SPECULATION that Manchester United could soon be at the centre of a takeover battle heightened yet further yesterday after American football tycoon Malcolm Glazer and Big Brother creator John de Molboth increased their stakes.
Glazer, the man who turned the Tampa Bay Buccaneers from American football strugglers to reigning Super Bowl champions, now owns 8.94 per cent of the Manchester club. After trebling his stake in the club over the past three weeks, he is now the club’s second-biggest shareholder – beating the 6.5 per cent holding of Scottish mining entrepreneuer Harry Dobson.
De Mol, a Dutch TV guru, meanwhile revealed that he has increased his stake in United from 3.5 per cent to 4.1 per cent – but immediately insisted that he had no plans to stage a takeover.
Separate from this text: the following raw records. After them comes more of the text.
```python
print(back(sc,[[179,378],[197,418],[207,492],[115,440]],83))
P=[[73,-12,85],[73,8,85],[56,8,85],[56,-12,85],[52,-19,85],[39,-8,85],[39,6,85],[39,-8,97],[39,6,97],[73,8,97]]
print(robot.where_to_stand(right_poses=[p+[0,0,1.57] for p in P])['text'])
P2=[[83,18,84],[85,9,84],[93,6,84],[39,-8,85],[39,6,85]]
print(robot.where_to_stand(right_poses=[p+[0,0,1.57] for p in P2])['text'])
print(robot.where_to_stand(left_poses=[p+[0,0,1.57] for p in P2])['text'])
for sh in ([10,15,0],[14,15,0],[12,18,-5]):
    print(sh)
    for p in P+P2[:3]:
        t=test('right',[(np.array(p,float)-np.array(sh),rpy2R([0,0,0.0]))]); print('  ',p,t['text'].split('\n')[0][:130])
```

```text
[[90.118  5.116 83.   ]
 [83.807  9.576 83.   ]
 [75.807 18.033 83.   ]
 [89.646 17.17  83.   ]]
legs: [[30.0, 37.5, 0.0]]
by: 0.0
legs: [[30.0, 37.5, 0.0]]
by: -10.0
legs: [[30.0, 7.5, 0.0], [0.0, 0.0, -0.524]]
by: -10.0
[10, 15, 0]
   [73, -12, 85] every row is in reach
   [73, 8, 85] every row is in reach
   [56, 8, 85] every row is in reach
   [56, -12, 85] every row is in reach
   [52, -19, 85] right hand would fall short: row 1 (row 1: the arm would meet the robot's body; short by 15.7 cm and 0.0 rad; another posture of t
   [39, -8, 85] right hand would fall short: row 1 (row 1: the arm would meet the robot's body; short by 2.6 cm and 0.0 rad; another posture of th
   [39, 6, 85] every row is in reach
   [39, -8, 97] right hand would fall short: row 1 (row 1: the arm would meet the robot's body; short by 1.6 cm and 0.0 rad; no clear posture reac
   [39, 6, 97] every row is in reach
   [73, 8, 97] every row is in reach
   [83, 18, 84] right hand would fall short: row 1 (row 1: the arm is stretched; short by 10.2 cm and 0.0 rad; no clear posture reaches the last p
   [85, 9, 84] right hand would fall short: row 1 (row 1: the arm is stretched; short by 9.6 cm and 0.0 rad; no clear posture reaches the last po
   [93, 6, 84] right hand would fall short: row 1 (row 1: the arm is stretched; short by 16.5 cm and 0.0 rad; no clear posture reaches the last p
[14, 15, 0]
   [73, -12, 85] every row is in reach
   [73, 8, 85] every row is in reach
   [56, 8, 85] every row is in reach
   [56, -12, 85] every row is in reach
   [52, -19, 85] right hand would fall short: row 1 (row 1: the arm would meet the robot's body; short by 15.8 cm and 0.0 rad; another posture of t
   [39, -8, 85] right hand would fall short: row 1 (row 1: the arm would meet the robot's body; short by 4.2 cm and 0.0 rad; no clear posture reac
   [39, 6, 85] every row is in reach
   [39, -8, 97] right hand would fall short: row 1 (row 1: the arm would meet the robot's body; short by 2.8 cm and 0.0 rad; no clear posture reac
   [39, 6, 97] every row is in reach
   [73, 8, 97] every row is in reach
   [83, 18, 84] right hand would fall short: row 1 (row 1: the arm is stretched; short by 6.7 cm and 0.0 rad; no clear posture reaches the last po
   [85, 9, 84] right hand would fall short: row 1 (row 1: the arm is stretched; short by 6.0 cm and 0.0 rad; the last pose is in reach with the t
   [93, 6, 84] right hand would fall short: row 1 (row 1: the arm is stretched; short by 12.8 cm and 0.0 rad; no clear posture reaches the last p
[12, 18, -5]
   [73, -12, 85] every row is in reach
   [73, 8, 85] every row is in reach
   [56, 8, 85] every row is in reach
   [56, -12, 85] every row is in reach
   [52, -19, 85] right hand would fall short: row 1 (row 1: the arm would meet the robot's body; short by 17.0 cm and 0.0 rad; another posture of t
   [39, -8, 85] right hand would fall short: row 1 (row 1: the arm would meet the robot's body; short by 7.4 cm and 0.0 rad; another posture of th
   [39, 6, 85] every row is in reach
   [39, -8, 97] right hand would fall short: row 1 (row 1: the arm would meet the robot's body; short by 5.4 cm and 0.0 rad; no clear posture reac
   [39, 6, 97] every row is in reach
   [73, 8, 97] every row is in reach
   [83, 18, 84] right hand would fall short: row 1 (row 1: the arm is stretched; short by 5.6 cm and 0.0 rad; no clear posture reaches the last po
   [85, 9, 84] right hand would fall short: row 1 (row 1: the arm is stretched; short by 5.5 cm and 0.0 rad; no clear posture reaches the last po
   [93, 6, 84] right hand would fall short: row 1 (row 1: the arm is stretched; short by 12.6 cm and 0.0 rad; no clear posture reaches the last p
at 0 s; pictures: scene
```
The move came just one day after Irish racehorse owners JP McManus and John Magnier increased their stake in United’s plc to 23.15 per cent after paying GBP 62 million for BSkyB’s 10 per cent holding.
If any investors – or group of investors working in consort – was to hold a stake of more than 29.9 per cent, they would be forced by law to table a formal takeover offer.
Frank Botman, a director of de Mol’s Talpa investment vehicle, said the group had not spoken with McManus or Magnier, nor with Glazer. He added: “Our interest is financial and is not strategic. We don’t look at Manchester United as a football club. We look at it as a brand.”
Among yesterday’s sellers was the hedge fund Landsdowne Partners, which has reduced its holding to 3.7 per cent from 5.2 per cent – cashing in on the current bumper share price.
Despite the heightened bid speculation, Man Utd’s shares closed more than 5 per cent lower yesterday at 236.25p. Aside from profit- taking, the stock went ex-dividend – meaning new shareholders are not entitled to the group’s final and special dividends announced in September.